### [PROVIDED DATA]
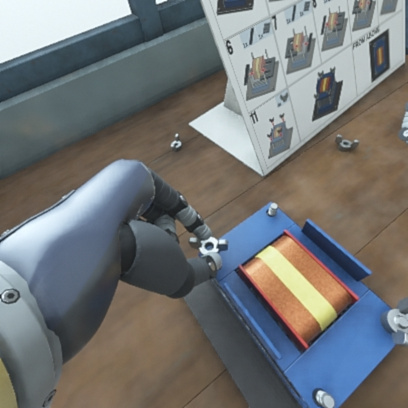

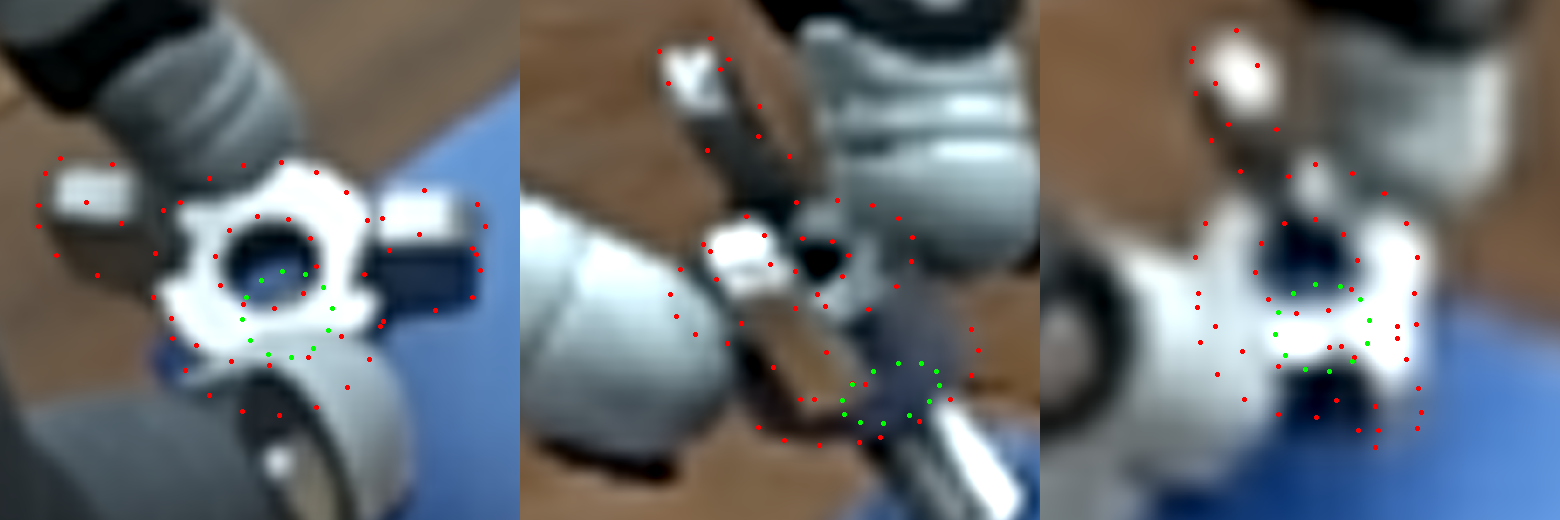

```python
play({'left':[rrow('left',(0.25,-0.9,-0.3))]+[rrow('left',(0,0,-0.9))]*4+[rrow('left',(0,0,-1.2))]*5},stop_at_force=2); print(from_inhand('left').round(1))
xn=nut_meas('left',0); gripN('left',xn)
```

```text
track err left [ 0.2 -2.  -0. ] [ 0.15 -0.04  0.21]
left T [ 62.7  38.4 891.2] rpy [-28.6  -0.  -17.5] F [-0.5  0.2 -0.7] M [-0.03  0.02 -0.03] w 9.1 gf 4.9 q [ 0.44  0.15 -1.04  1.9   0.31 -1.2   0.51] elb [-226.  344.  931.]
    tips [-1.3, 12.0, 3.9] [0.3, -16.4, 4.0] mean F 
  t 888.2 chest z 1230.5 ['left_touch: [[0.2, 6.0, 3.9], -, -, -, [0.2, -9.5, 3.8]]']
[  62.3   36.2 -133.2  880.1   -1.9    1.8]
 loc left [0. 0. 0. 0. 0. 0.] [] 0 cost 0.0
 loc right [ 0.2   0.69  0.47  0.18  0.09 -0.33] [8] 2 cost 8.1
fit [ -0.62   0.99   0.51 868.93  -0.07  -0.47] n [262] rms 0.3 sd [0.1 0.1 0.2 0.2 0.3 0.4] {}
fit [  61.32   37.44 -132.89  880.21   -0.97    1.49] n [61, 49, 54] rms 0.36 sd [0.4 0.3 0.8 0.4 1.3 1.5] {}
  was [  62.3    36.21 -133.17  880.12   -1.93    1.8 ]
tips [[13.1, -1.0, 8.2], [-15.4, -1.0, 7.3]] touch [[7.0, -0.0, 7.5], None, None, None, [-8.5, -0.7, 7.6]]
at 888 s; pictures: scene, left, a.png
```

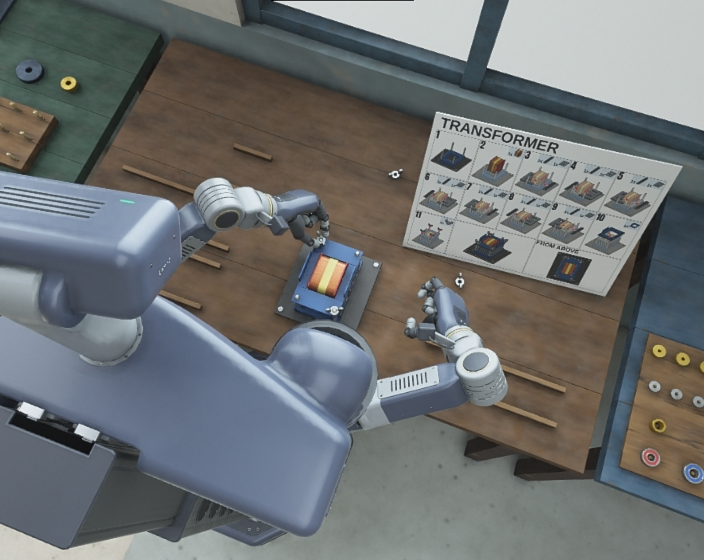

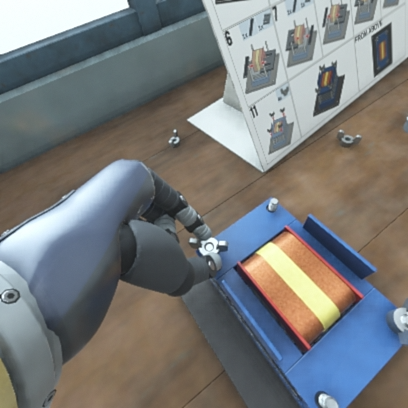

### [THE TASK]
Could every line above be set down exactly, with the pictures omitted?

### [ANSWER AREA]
```python
play({'left':[rrow('left',(0.25,-0.9,-0.3))]+[rrow('left',(0,0,-0.9))]*4+[rrow('left',(0,0,-1.2))]*5},stop_at_force=2); print(from_inhand('left').round(1))
xn=nut_meas('left',0); gripN('left',xn)
```

```text
track err left [ 0.2 -2.  -0. ] [ 0.15 -0.04  0.21]
left T [ 62.7  38.4 891.2] rpy [-28.6  -0.  -17.5] F [-0.5  0.2 -0.7] M [-0.03  0.02 -0.03] w 9.1 gf 4.9 q [ 0.44  0.15 -1.04  1.9   0.31 -1.2   0.51] elb [-226.  344.  931.]
    tips [-1.3, 12.0, 3.9] [0.3, -16.4, 4.0] mean F 
  t 888.2 chest z 1230.5 ['left_touch: [[0.2, 6.0, 3.9], -, -, -, [0.2, -9.5, 3.8]]']
[  62.3   36.2 -133.2  880.1   -1.9    1.8]
 loc left [0. 0. 0. 0. 0. 0.] [] 0 cost 0.0
 loc right [ 0.2   0.69  0.47  0.18  0.09 -0.33] [8] 2 cost 8.1
fit [ -0.62   0.99   0.51 868.93  -0.07  -0.47] n [262] rms 0.3 sd [0.1 0.1 0.2 0.2 0.3 0.4] {}
fit [  61.32   37.44 -132.89  880.21   -0.97    1.49] n [61, 49, 54] rms 0.36 sd [0.4 0.3 0.8 0.4 1.3 1.5] {}
  was [  62.3    36.21 -133.17  880.12   -1.93    1.8 ]
tips [[13.1, -1.0, 8.2], [-15.4, -1.0, 7.3]] touch [[7.0, -0.0, 7.5], None, None, None, [-8.5, -0.7, 7.6]]
at 888 s; pictures: scene, left, a.png
```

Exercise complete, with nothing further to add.